Les deux petites filles ne se croiseront pas, ne joueront évidemment pas dans la même cour des grands, d’école, n’ont aucune chance d’être amies ou de se crêper le chignon. L’une entendra parler de l’autre tandis que l’autre n’aura aucune conscience de l’une dans autant de mondes parallèles et oligarchiques.

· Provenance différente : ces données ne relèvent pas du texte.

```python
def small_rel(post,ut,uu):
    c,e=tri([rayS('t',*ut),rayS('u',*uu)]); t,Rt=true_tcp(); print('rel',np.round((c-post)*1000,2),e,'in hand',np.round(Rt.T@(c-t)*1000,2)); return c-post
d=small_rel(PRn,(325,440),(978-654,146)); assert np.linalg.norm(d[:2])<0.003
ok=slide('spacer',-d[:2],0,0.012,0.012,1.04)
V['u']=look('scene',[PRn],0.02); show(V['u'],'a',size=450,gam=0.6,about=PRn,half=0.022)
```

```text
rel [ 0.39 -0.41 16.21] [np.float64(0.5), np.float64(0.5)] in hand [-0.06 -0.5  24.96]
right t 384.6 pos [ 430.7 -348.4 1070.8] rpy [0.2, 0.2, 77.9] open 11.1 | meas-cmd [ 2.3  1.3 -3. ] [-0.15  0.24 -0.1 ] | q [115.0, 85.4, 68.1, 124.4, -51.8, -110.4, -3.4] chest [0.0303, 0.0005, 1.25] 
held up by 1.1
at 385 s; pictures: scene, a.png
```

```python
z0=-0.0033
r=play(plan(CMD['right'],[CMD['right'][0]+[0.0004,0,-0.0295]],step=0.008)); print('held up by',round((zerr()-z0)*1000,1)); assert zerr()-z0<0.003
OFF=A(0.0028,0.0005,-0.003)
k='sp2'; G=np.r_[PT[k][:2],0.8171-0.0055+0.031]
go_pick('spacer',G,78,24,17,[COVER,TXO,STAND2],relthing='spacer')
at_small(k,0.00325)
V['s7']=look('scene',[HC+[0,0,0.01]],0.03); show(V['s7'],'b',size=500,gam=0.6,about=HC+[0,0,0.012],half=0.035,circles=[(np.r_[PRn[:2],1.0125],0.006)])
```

Au moins si Francesca Marina nommée ainsi par les marins italiens a l’idée saugrenue de se réfugier à Beziers, échappera t’elle à la liste de Robert, tout comme Charlotte Elizabeth Diana, Anders Breivik, Mickael dos Santos ou Maxime Hauchard, les biens nommés.

Le prénom ne faisant ni le terroriste ni le djihadiste, comme l’habit ne fait pas le fanatique, il doit bien exister des Robert fréquentables qui ne soient pas d’authentiques saligauds en costume croisé et en chemise vichy.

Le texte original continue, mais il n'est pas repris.